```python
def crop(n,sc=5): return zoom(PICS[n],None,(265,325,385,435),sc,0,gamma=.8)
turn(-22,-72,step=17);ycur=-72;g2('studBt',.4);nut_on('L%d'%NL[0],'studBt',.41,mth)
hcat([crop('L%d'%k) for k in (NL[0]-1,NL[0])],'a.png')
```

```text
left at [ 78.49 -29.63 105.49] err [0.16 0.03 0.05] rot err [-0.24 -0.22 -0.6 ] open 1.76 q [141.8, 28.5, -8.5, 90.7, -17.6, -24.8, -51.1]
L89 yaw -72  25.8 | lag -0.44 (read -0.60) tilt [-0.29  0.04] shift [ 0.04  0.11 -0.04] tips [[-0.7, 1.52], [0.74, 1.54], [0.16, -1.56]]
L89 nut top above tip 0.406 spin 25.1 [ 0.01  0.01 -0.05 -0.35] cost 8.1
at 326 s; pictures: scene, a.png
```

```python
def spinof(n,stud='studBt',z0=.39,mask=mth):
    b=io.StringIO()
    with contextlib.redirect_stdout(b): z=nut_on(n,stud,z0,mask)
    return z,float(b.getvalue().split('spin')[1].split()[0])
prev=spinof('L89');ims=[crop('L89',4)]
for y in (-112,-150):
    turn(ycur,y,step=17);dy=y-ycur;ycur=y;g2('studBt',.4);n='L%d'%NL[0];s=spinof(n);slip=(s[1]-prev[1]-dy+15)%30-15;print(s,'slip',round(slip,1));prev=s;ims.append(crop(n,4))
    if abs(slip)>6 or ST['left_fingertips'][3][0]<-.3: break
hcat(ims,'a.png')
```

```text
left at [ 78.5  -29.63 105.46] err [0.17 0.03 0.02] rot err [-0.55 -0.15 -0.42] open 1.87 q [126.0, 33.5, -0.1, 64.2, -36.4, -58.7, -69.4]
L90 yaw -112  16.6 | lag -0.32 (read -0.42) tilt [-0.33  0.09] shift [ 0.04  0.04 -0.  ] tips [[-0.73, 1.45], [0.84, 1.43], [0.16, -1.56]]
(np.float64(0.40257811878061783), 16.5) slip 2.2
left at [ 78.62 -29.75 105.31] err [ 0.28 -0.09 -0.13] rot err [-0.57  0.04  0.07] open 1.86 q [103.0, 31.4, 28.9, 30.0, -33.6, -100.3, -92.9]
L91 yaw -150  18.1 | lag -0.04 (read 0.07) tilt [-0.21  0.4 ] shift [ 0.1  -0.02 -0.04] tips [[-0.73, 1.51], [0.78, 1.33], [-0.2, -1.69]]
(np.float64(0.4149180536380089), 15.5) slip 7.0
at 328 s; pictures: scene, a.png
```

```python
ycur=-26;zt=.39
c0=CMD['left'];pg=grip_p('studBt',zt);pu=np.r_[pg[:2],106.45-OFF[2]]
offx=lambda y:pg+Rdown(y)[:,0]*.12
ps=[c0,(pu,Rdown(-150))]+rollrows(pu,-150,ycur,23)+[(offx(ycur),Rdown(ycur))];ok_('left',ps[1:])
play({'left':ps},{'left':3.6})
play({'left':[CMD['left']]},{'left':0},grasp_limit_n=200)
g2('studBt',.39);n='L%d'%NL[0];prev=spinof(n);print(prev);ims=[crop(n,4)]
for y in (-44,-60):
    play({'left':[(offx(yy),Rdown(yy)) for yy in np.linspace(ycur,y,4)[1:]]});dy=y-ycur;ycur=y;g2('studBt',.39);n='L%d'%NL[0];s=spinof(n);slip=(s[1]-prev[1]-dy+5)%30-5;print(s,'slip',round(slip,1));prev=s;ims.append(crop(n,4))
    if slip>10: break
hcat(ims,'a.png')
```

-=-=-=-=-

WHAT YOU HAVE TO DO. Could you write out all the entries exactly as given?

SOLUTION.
```python
def crop(n,sc=5): return zoom(PICS[n],None,(265,325,385,435),sc,0,gamma=.8)
turn(-22,-72,step=17);ycur=-72;g2('studBt',.4);nut_on('L%d'%NL[0],'studBt',.41,mth)
hcat([crop('L%d'%k) for k in (NL[0]-1,NL[0])],'a.png')
```

```text
left at [ 78.49 -29.63 105.49] err [0.16 0.03 0.05] rot err [-0.24 -0.22 -0.6 ] open 1.76 q [141.8, 28.5, -8.5, 90.7, -17.6, -24.8, -51.1]
L89 yaw -72  25.8 | lag -0.44 (read -0.60) tilt [-0.29  0.04] shift [ 0.04  0.11 -0.04] tips [[-0.7, 1.52], [0.74, 1.54], [0.16, -1.56]]
L89 nut top above tip 0.406 spin 25.1 [ 0.01  0.01 -0.05 -0.35] cost 8.1
at 326 s; pictures: scene, a.png
```

```python
def spinof(n,stud='studBt',z0=.39,mask=mth):
    b=io.StringIO()
    with contextlib.redirect_stdout(b): z=nut_on(n,stud,z0,mask)
    return z,float(b.getvalue().split('spin')[1].split()[0])
prev=spinof('L89');ims=[crop('L89',4)]
for y in (-112,-150):
    turn(ycur,y,step=17);dy=y-ycur;ycur=y;g2('studBt',.4);n='L%d'%NL[0];s=spinof(n);slip=(s[1]-prev[1]-dy+15)%30-15;print(s,'slip',round(slip,1));prev=s;ims.append(crop(n,4))
    if abs(slip)>6 or ST['left_fingertips'][3][0]<-.3: break
hcat(ims,'a.png')
```

```text
left at [ 78.5  -29.63 105.46] err [0.17 0.03 0.02] rot err [-0.55 -0.15 -0.42] open 1.87 q [126.0, 33.5, -0.1, 64.2, -36.4, -58.7, -69.4]
L90 yaw -112  16.6 | lag -0.32 (read -0.42) tilt [-0.33  0.09] shift [ 0.04  0.04 -0.  ] tips [[-0.73, 1.45], [0.84, 1.43], [0.16, -1.56]]
(np.float64(0.40257811878061783), 16.5) slip 2.2
left at [ 78.62 -29.75 105.31] err [ 0.28 -0.09 -0.13] rot err [-0.57  0.04  0.07] open 1.86 q [103.0, 31.4, 28.9, 30.0, -33.6, -100.3, -92.9]
L91 yaw -150  18.1 | lag -0.04 (read 0.07) tilt [-0.21  0.4 ] shift [ 0.1  -0.02 -0.04] tips [[-0.73, 1.51], [0.78, 1.33], [-0.2, -1.69]]
(np.float64(0.4149180536380089), 15.5) slip 7.0
at 328 s; pictures: scene, a.png
```

```python
ycur=-26;zt=.39
c0=CMD['left'];pg=grip_p('studBt',zt);pu=np.r_[pg[:2],106.45-OFF[2]]
offx=lambda y:pg+Rdown(y)[:,0]*.12
ps=[c0,(pu,Rdown(-150))]+rollrows(pu,-150,ycur,23)+[(offx(ycur),Rdown(ycur))];ok_('left',ps[1:])
play({'left':ps},{'left':3.6})
play({'left':[CMD['left']]},{'left':0},grasp_limit_n=200)
g2('studBt',.39);n='L%d'%NL[0];prev=spinof(n);print(prev);ims=[crop(n,4)]
for y in (-44,-60):
    play({'left':[(offx(yy),Rdown(yy)) for yy in np.linspace(ycur,y,4)[1:]]});dy=y-ycur;ycur=y;g2('studBt',.39);n='L%d'%NL[0];s=spinof(n);slip=(s[1]-prev[1]-dy+5)%30-5;print(s,'slip',round(slip,1));prev=s;ims.append(crop(n,4))
    if slip>10: break
hcat(ims,'a.png')
```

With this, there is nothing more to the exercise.